I’ve written a bit about what I call Millennial fiction in the past and a lot of that reminds me of this essay, which examines the yearning that a lot of Millennials feel for some magical gateway to a different place. Not necessarily a better place, but a place where change is possible through hard work, love, and community. Because eff, very often it feels that the world we live in now is so corrupt and so aimed against us and those we care about, that change is impossible. That despite the passion and effort and care we put into things, in the end it doesn’t get us to a better place. And I love how the article examines that, showing how people are raised to always be looking for this next big change, something that’s going to fix everything, that’s going to make it right. And fuck, the more I think about it the more it seems that the reason that Millennials struggle so much with this is because that idea was used so mercilessly against us. It was always a game of waiting for that Next Big Milestone that might suddenly punch our ticket into someplace better. For what reason? To get us to be complicit in the corruption that we were living through then. To get us to not care enough about what was going on right then, all around us. I feel so cheated so often because it feels like this idea of a better place was weaponized to deny me any chance of happiness when it might have mattered more. We were always just told by parents, teachers, doctors, everyone, that if we waited it would get better. That there would be some sort of magic moment and then HAHA, all better. What they didn’t tell us was that the magic moment they imaged for us was actually us just endorsing the corruption of the system. It was us saying “yeah, this is good.” And they fucking blame us for growing up and saying “no, this is not good. The queer didn’t go away just because I didn’t act on it for years and years and fuck you I WANT THOSE YEARS BACK.” Ahem. Okay, so this essay might have made me a bit more emotional than I thought. It is very very good and will give you all the feels and thoughts and seriously, go read it while I do some breathing exercises.

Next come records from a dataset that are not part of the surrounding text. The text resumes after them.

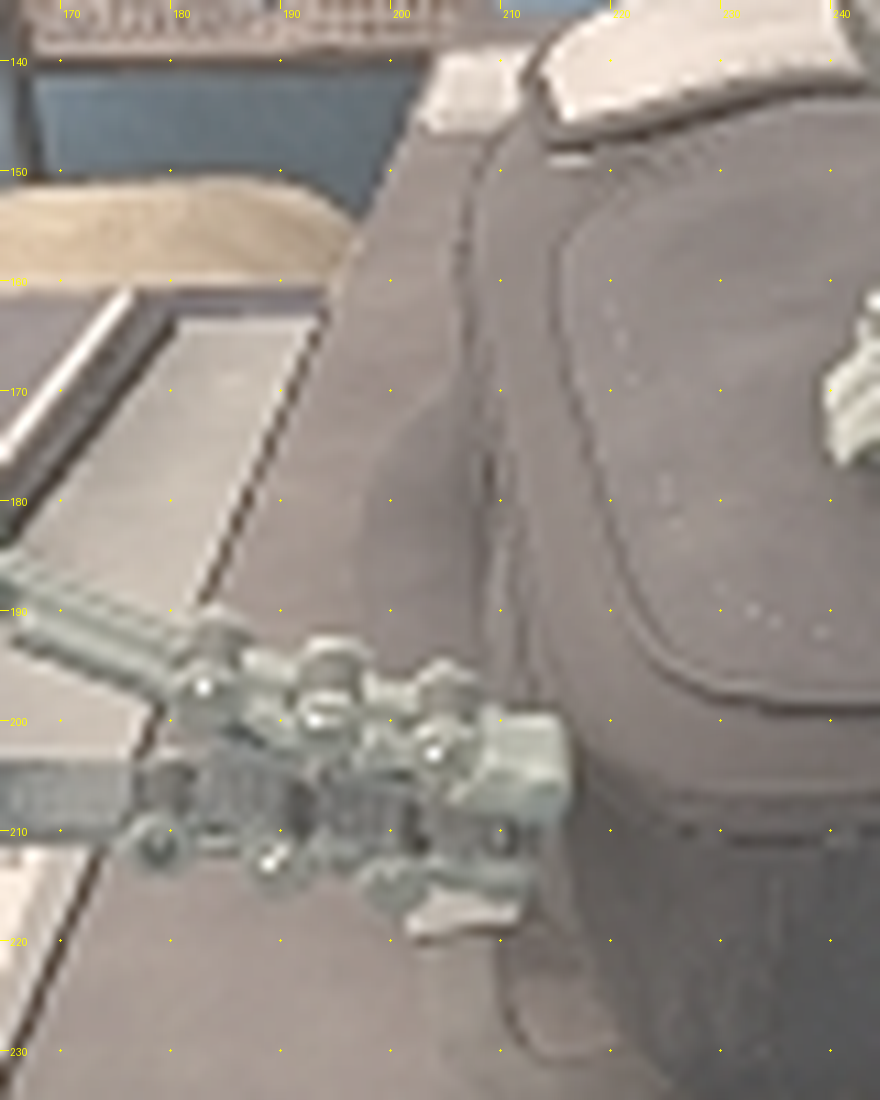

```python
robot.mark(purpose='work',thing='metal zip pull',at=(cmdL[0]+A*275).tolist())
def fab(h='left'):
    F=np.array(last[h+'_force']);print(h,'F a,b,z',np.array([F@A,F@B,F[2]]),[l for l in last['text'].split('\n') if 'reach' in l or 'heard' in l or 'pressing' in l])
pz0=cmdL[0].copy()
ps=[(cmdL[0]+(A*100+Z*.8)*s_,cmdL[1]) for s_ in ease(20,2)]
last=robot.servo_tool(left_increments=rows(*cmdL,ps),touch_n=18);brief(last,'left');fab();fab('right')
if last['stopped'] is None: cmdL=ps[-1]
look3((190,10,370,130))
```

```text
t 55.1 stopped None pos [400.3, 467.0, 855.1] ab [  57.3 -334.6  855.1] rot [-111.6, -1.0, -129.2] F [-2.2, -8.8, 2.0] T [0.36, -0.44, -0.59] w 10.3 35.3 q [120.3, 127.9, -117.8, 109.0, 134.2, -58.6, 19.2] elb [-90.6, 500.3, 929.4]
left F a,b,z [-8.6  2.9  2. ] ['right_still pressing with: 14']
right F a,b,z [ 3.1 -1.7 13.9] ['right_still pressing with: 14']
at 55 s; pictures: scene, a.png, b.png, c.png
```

"After a Revolution" by Dimas Ilaw

Well shit. This essay is about revolution and resistance and the illusion of safety that we so often wrap around us like a blindfold, to ignore what’s happening and what could happen. It’s a piece that looks specifically at multiple uprisings that took place in the Philippines, but also draws out from that to speak about the way that people resist, the way that people try to stay safe, and how that idea of safety is often reframed. Not stay safe, but take care. Which is a huge distinction, really. Stay safe is all about avoiding conflict. It’s about believing in safety, that there is some combination of things that will keep the wolves away, that will make it so that tragedy will not visit. And in some ways it moralizes tragedy and lack of tragedy, making people who are hurt at fault for their own failure to not “stay safe.” Meanwhile, the idea of taking care, of being careful, isn’t really about safety. Not really. Really, it’s about taking risk, because without that risk then true resistance, true revolution, is not possible. There’s this profound idea that the essay explores that in order to take the steps necessary to resist and revolt and make real change, safety is something that has to be left behind. Which is awful and difficult and always on the verge of being torn away. We want safety not just for ourselves but for those we care about and for other people, regardless of who they are. The piece mentions how children make good hostages, even to strangers. And not being safe means that everyone isn’t safe. But then, they aren’t. That safety is just an illusion, and it’s only by facing that and working through that and rooting out corruption and injustice that we can maybe, someday, build something where everyone can be safe. But that it’s not here, not now, and so we have to take care. Take care we don’t slip into old patterns and mistakes. Take care that we don’t blind ourselves to the truths around us. It’s an amazing article about taking care and it’s a fantastic way to close out the content this month!